仕事のことをたまに、普段考えるいろいろなこととか、近所の勝どきとか豊洲の話も

ABテストの話

モバイル・ネットのこと

仕事を始めるようになって、ソーシャルゲームの最適化を各社どのようにやっているのだろう、と考えていたときに「ABテスト」の重要性の話を何人かの方から諭されました。

限定ユーザー公開とは異なり、サービス提供中のサイトにおいて、ユーザーを分類し、実際に別々の施策を実施し反応を試す。社内であるべき論とか含めて細かい議論をしている暇があるのなら、やってみよう、というカルチャーで進めるもので、特にソーシャルゲームにおいては、初期離脱の原因となるチュートリアルボトルネック解消や、メニューの活性化、課金率を引き上げるためのUIの最適化(タイミングに合わせて「ああ、それそれ、というものをそこにある」という状況を細かく作り上げる)をする際に有効なようです。

でもユーザーによって、そのメニューが見えたり、見えなかったりするのはどうなのだろうと思いました。新機能の提供を段階的にやっていく、というのであれば別によいと思うのです。ユーザーに公平なのか。

チュートリアルなんて、ゲームを始めた初期のユーザーがたった一度しか見ないものなのだから、そもそもそこで行うABテストについてはユーザーにとって公平かとか気にする必要はない」
「重要なのはABテストのユーザーの分け方(その施策以外にユーザーのばらつきがないようにして、その施策のみの効果がわかるようにする、ということ)と、効果の捕足の仕方」

とかいろいろ意見をもらったので、まずは実施してみようと思います。某Z社にはそうしたものを現場の末端の人間が簡単に実行できるフレームワークがあるみたいです。

もっともABテストをやる以前に、改修したほうがよいことは最初にやった上ですべきですけれどもね。

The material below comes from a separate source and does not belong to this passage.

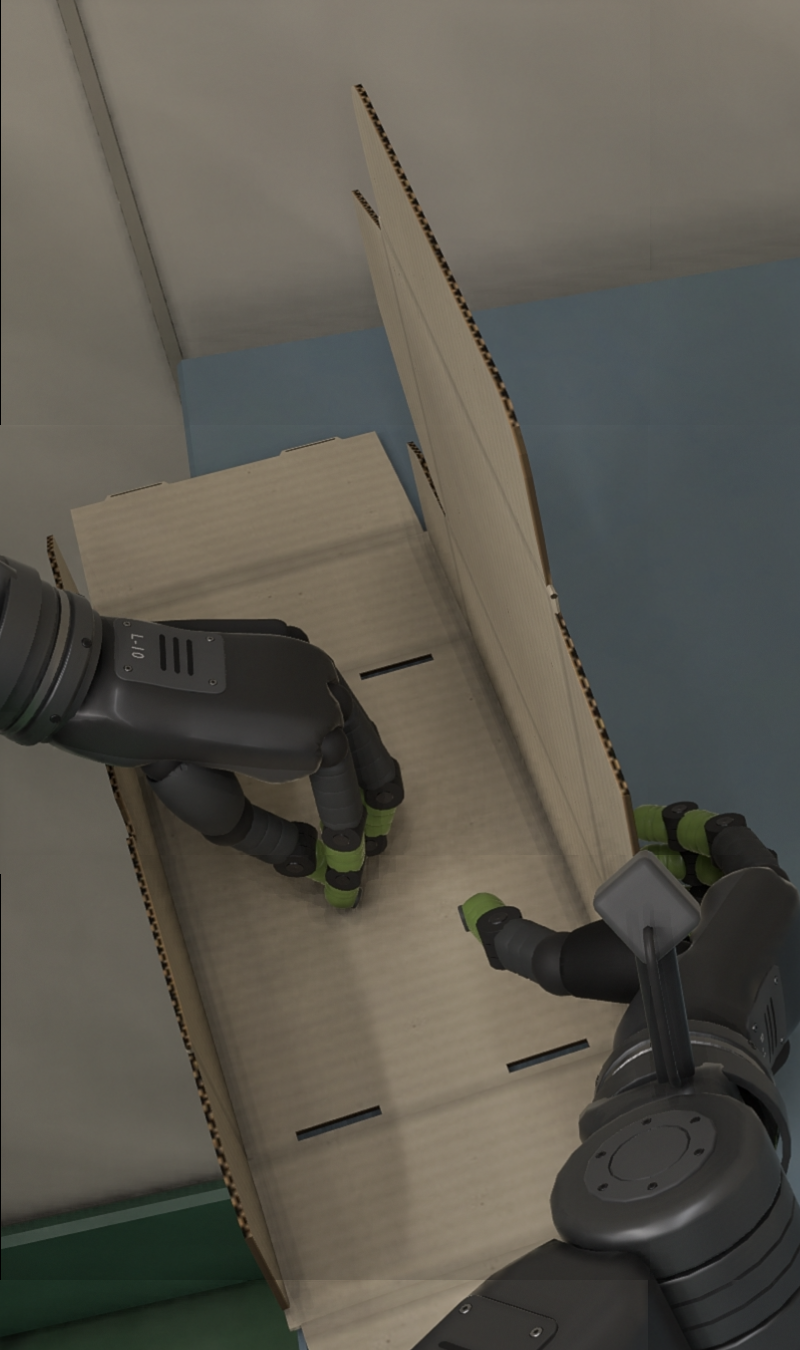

このABテストの考え方を忠実に行ってきたのは、モバイルSNS(特にモバゲーとグリー)が成功した要因のひとつであると思っています。公式サイトでは、そもそもそんなことをしようものなら、通信キャリアに怒られそうです。モバイルSNSはそもそも会員制サービスなため、自由な勝手サイトというフィールドにありながら、公式サイト並みにユーザーIDを昔からとることができていたわけで、そうした積み重ねが今のプラットフォーマーとしての立場を作り上げてきたのだと思います。

携帯サイトの最適化は、2008年にiモードIDが勝手サイトに解放され一気に進んだ感がありますが、スマートフォンでは、クッキーを使ったユーザー識別を通じてやっていくんですかね。(PCと同じか)

ABテストよりも「雨が降りました」とか「中間テストの時期」とか、外部要因のほうが携帯サイトのユーザーの動き方は露骨に変わりますけど、そうした機会をうまく生かしつつも、内的施策の改善でできることはすべてやる、そうした徹底さがないとやはり勝てません。